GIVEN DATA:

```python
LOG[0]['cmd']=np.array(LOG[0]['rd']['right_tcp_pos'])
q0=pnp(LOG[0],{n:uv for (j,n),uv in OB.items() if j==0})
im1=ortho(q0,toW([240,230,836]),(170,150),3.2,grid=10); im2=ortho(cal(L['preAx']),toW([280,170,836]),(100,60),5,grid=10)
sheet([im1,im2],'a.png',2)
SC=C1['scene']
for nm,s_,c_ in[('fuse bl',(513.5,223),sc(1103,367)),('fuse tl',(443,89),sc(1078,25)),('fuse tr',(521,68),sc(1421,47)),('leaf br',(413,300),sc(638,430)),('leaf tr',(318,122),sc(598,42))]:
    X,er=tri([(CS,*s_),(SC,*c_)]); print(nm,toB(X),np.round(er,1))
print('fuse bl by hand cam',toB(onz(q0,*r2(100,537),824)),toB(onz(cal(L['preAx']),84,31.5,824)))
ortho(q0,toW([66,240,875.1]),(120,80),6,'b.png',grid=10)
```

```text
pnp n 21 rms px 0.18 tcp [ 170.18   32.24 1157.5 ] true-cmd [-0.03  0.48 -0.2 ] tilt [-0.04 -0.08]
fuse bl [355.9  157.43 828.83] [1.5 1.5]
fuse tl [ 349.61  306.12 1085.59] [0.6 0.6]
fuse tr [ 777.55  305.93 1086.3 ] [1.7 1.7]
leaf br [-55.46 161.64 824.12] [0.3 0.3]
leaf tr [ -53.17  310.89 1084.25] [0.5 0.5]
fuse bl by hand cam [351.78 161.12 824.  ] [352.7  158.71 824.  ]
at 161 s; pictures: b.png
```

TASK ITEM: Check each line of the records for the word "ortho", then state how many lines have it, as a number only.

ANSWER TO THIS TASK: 2